In early 2024, Ezekiel began photographing their father, the man they describe, simply and without drama, as the catalyst for their complicated relationship with masculinity. Warm and accepting in his way, but marked by years of addiction and a heart that had given way under the weight of everything it carried. While Ezekiel was in New York, he had a heart attack. They came home. He had open heart surgery. And Ezekiel brought the camera.
Not as documentation. As language.
“My father and I have always struggled with communication, they say. It was through the camera that we found a way to begin opening up, to confront what had long gone unspoken.”
In the quiet of that recovery, father and child became, for the first time, legible to each other. “When he finally opened up to me,” Ezekiel says, “I told him: this is the first time I feel like I actually know who you are.”
And underneath all of this, threaded through the Manila rave and the prison yard and the hospital room, something else had been surfacing. A discovery that would reorder everything.
In the precolonial Philippines, before colonisation arrived with its rigid architecture of gender, transgender deities were not aberrations. They were sacred. Lakapati, the Tagalog goddess of fertility and agriculture, was transgender. Third-gendered beings were considered bridges between the spiritual world and the living, healers, holy figures, essential to their communities.
Ezekiel had spent years being told, in ways subtle and unsubtle, that who they were was a deviation from something normal. And then they discovered that their own ancestors had always considered it holy.
“Everything started to make sense.”

The exhibition is in Margate.
This is not incidental. Ezekiel chose it deliberately, with full knowledge of what that choice meant. Kent Council is run by Reform UK, a party that has made its hostility to immigrants and trans people not just policy but identity. To open Somewhere between a doll and a dog here, in this town, under this council, is not provocation for its own sake. It is something quieter and more defiant, the simple, radical act of existing fully in a place that would prefer you didn’t exist at all.
“It felt quite important to do these events where it might ruffle a few feathers,” Ezekiel says, “and where these people actually hate me for who I am.”
The exhibition runs until Easter Sunday, the 5th of April. Fridays to Sundays. Intimate, unhurried, human. Exactly right for work that asks you to slow down.
Because that is what this work demands. Not analysis. Not categorisation. Not the quick scroll and the double tap and the move on. It demands the thing most scarce in the world Ezekiel is pushing back against, stillness, presence, the willingness to sit with what you feel before you decide what to call it.

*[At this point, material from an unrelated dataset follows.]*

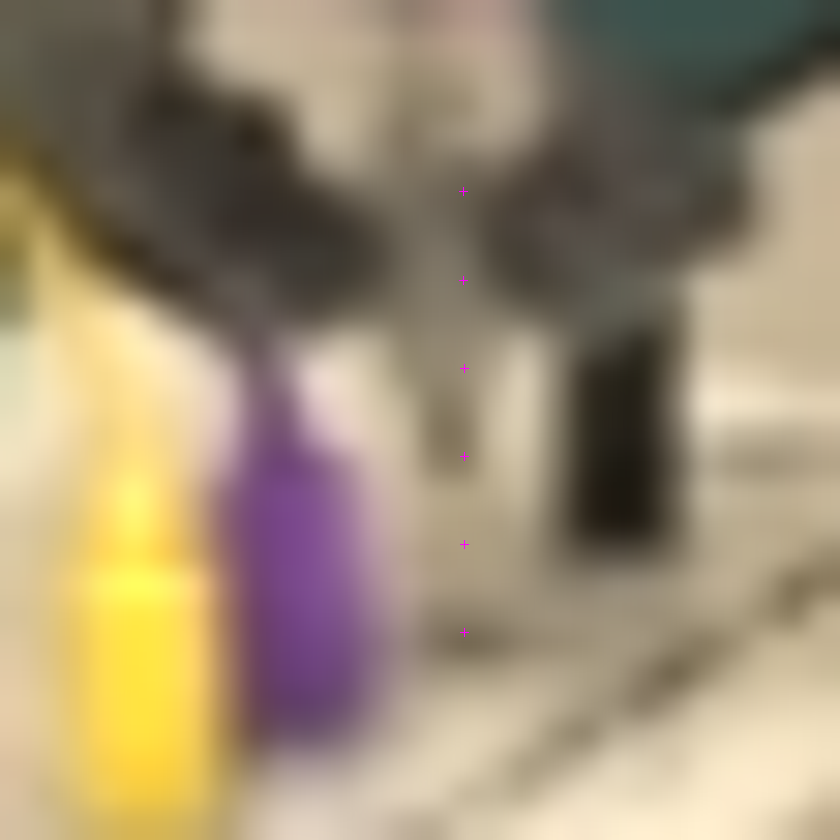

“More than anything,” Ezekiel says, “I think people will need to take a moment to breathe after experiencing the book. It invites a kind of pause, a necessary stillness in which to sit with what has just been felt.”
A necessary stillness.
In a world where even grief is flattened into content, where the algorithm rewards the instant and discards the considered, Ezekiel has made something that refuses all of that. Something that insists on being felt rather than consumed. Something that asks, gently but without apology: when did you last sit with yourself long enough to find out who you actually are?
The in-between, it turns out, is not a problem. It is not a phase, not a failure of definition, not something to be resolved into something more legible. It is, as Ezekiel has spent three years and three continents discovering, the most honest address any of us has ever had.
“Nothing really starts, they say, and nothing truly ends. We experience a constant death and rebirth. Through these perspectives, I was able to find comfort in the somewhere between, and liberation and contentment in the unknown.”

Somewhere between a doll and a dog. Somewhere between the Philippines and Brighton. Somewhere between the child who cried on a seafront because nobody told them about winter, and the artist who flew back to their homeland alone and danced, surrounded by people who understood.
Somewhere between who we were told to be and who we actually are.
This is not a gap to be filled. This is where we live.